Экертъ принялъ насъ весьма дружественно, онъ былъ пріятный собесѣдникъ и замѣчательно порядочный человѣкъ. Просидѣли мы на верандѣ около часу, наслаждаясь англійскимъ элемъ и разговаривая о королѣ, о священномъ бѣломъ слонѣ, о спящемъ идолѣ и тому подобномъ; я замѣтилъ, что товарищъ мой никогда не начиналъ и не велъ разговора самъ, но только поддерживалъ его въ духѣ Экерта, не обнаруживая при томъ никакого безпокойства и волненія. Способъ этотъ начиналъ дѣйствовать. Экертъ дѣлался общительнѣе, менѣе принужденнымъ и все дружелюбно болтливѣе и болтливѣе. Такъ прошелъ еще часъ времени, и вдругъ совсѣмъ неожиданно онъ сказалъ:

— А, кстати, чуть не забылъ! У меня есть кое-что, достойное удивленія. Ни вы и никто другой не слыхали о томъ — у меня есть кошка, которая ѣстъ кокосы! Знаете, обыкновенный зеленый кокосъ, и не только мясо его, но и выпиваетъ молоко. Клянусь, это правда!

Наскоро посмотрѣлъ на меня Баскомъ, взглядъ его былъ понятъ мною.

— Какъ, вотъ интересно, я никогда не слыхалъ о чемъ-либо подобномъ! Это любопытно и просто невѣроятно.

— Я такъ и зналъ, что вы это скажете. Я принесу кошку.

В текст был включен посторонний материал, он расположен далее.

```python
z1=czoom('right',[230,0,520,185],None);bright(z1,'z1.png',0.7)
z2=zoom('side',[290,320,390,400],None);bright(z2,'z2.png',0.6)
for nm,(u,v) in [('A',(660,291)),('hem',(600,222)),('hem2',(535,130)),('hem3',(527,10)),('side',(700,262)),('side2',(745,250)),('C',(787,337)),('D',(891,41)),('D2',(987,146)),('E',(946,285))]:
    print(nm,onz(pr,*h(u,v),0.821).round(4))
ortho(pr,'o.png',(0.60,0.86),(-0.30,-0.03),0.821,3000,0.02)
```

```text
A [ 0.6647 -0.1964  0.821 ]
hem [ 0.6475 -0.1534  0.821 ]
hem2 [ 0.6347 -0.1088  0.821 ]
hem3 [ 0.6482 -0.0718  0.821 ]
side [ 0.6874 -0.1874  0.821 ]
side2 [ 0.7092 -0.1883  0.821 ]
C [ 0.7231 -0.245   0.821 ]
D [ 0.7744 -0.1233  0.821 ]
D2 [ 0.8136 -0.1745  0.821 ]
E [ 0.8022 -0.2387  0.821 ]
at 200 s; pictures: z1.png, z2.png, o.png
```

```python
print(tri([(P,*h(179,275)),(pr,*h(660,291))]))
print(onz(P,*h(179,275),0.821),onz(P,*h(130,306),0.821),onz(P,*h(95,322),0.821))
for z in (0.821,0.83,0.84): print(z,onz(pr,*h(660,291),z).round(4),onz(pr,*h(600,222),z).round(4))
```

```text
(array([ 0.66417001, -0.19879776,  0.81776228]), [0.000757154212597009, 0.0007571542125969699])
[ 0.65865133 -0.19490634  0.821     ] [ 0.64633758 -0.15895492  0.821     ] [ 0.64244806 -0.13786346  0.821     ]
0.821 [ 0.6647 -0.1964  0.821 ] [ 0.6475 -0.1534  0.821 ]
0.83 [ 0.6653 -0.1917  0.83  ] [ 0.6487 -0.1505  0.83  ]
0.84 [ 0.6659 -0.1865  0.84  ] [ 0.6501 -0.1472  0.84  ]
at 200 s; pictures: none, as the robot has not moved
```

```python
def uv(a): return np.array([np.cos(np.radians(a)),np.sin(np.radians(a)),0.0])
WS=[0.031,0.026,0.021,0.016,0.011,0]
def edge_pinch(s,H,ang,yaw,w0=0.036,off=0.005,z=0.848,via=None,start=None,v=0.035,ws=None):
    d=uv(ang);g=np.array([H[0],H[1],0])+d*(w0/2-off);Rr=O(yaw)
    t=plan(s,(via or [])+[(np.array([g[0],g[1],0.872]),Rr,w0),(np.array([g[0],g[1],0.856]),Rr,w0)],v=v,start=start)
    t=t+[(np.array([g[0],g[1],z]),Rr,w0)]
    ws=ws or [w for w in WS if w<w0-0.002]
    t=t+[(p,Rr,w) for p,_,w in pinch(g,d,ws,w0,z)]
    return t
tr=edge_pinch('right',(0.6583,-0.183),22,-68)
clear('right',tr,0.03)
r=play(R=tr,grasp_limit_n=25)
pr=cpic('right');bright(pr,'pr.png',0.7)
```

Онъ ушелъ домой. Баскомъ сказалъ:

— Вотъ, что я вамъ говорилъ? Вотъ какъ надо браться за Экерта. Вы видѣли, какъ терпѣливо я выжидалъ и какъ этимъ уничтожилъ всѣ его подозрѣнія. Я очень доволенъ, что мы пріѣхали. Вы не забудьте разсказать объ этомъ молодымъ людямъ, когда вернетесь. Кошка, которая ѣстъ кокосы — каково! Вотъ это и есть его манера: скажетъ самую невозможную небылицу и надѣется на счастье, авось вывезетъ. Кошка, которая ѣстъ кокосы, ахъ, невинный дуракъ!

Экертъ вернулся и подошелъ къ намъ съ кошкою.

Баскомъ улыбнулся и проговорилъ:

— Я буду держать кошку, а вы принесите кокосъ.

Экертъ раскололъ одинъ и нарѣзалъ кусочками. Баскомъ [187]подмигнулъ мнѣ и поднесъ одинъ изъ кусковъ къ носу кошки. Она выхватила, съ жадностью проглотила и требовала еще!

Мы молча ѣхали наши двѣ мили обратно, отстоя далеко другъ отъ друга. Впрочемъ, молчалъ я, а Баскомъ ежеминутно тузилъ и проклиналъ свою лошадь, хотя она вела себя совсѣмъ хорошо. Когда я повернулъ къ себѣ домой, то Баскомъ сказалъ:

— Продержите лошадь у себя до утра и нечего вамъ разсказывать эти пустяки молодежи!